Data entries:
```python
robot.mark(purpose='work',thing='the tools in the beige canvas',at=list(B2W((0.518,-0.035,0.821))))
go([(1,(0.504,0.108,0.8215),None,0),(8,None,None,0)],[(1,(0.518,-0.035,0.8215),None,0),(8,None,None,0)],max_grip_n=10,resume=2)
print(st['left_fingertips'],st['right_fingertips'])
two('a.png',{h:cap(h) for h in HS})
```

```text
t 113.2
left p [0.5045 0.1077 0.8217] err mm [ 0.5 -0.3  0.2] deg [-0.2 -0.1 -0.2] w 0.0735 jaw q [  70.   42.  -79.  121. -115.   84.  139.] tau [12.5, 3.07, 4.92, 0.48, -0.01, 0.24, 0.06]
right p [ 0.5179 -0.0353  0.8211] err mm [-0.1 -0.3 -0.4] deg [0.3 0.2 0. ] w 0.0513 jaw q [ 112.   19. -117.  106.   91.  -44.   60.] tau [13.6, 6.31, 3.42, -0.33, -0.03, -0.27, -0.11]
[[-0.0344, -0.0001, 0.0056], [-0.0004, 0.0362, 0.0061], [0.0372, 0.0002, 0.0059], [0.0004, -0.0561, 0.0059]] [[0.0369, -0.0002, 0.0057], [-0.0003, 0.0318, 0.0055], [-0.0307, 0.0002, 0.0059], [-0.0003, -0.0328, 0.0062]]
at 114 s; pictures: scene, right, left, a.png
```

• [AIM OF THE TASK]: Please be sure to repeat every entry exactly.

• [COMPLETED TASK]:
```python
robot.mark(purpose='work',thing='the tools in the beige canvas',at=list(B2W((0.518,-0.035,0.821))))
go([(1,(0.504,0.108,0.8215),None,0),(8,None,None,0)],[(1,(0.518,-0.035,0.8215),None,0),(8,None,None,0)],max_grip_n=10,resume=2)
print(st['left_fingertips'],st['right_fingertips'])
two('a.png',{h:cap(h) for h in HS})
```

```text
t 113.2
left p [0.5045 0.1077 0.8217] err mm [ 0.5 -0.3  0.2] deg [-0.2 -0.1 -0.2] w 0.0735 jaw q [  70.   42.  -79.  121. -115.   84.  139.] tau [12.5, 3.07, 4.92, 0.48, -0.01, 0.24, 0.06]
right p [ 0.5179 -0.0353  0.8211] err mm [-0.1 -0.3 -0.4] deg [0.3 0.2 0. ] w 0.0513 jaw q [ 112.   19. -117.  106.   91.  -44.   60.] tau [13.6, 6.31, 3.42, -0.33, -0.03, -0.27, -0.11]
[[-0.0344, -0.0001, 0.0056], [-0.0004, 0.0362, 0.0061], [0.0372, 0.0002, 0.0059], [0.0004, -0.0561, 0.0059]] [[0.0369, -0.0002, 0.0057], [-0.0003, 0.0318, 0.0055], [-0.0307, 0.0002, 0.0059], [-0.0003, -0.0328, 0.0062]]
at 114 s; pictures: scene, right, left, a.png
```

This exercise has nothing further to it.